I recently learned that my largely unused University of Kentucky Google Apps account comes with “unlimited” drive storage and supposedly stays with me forever… so I’ve taken to using rclone to replicate an encrypted copy of my entire backup directory (Both the borg backups and static backups of things like finished projects, camera SD card dumps, etc.) into google’s cloud for an extra offsite copy. I don’t trust google not to try to molest and monetize my data, but I do trust them to keep it, so big encrypted incrementally updated blobs on their servers are perfect for me. I know it would be slightly safer to run borg to multiple targets in case of a corrupted archive, but odds of managing to fuck up the assortment of hashes is pretty low, and this scheme is convenient for cold storage as well.

I sudo’d into my backup user on my server, followed the rclone google drive setup instructions to use their guided tool to attach the appropriate google account (they even have nice instructions for obtaining and copying in the appropriate magic strings when you are setting up on a remote host), created a directory Backup in the google drive, then the rclone crypt setup instructions to store client-side encrypted into said directory. The only major annoyance with this scheme is that google has all kinds of rate-limiting on drive, some of which interact to create an approximate 2 file per second limit – which interacts poorly with borg’s profusion of 5-10MB chunk files for the initial upload.
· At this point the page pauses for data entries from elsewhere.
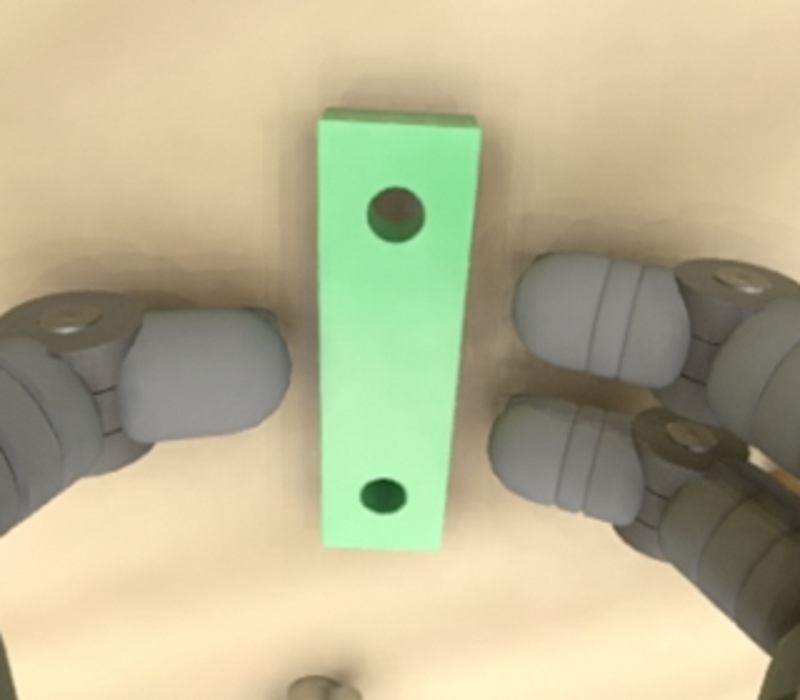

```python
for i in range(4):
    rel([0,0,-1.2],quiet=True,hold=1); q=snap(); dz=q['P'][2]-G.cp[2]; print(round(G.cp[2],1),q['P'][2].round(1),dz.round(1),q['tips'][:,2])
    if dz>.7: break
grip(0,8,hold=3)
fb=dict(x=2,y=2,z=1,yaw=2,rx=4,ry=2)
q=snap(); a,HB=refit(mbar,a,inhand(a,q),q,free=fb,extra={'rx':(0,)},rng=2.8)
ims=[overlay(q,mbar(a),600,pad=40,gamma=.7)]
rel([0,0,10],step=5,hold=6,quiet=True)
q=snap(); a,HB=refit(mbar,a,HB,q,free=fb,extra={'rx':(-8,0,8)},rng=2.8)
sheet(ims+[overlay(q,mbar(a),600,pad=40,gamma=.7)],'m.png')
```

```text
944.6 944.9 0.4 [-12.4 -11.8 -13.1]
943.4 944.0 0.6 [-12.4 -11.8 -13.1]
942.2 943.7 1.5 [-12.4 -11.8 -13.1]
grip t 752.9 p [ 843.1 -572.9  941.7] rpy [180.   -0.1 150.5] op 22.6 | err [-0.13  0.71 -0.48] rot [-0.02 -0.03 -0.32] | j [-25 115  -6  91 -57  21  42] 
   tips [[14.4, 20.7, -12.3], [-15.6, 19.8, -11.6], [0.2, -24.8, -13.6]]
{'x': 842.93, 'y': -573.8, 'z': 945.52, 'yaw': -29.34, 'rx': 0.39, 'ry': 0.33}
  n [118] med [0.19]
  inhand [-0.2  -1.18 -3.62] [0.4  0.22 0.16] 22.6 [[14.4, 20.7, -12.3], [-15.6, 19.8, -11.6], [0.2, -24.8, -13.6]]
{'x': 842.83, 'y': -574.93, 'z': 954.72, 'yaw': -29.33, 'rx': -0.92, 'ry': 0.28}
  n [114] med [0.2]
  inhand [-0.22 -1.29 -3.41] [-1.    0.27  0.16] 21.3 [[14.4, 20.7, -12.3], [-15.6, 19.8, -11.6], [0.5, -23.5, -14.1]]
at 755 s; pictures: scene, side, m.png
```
My quarter-terabyte initial upload took on the order of a week chugging along at an average of 5-6Mbit/s. The upside is that the many-small-files approach should reduce re-uploads because of Google Drive’s lack of rsync-style block update support.

Automation is, again, performed by a pair of systemd units because replacing a crontab line with two verbose things and some symlinks created by magic commands is the future™ (and having both is a confusing pain in the ass).

Description=Sync backups to encrypted google drive

ExecStart=/usr/bin/rclone sync /vol/backup UKGDriveCrypt: --config /home/backup/.config/rclone/rclone.conf

Description=Run google drive backup sync weekly



Again, make sure the timer unit has been systemctl incanted properly by doing a systemctl list-timers before you trust it. As with any backup, it’s probably also wise to verify that you can read files out of the remote.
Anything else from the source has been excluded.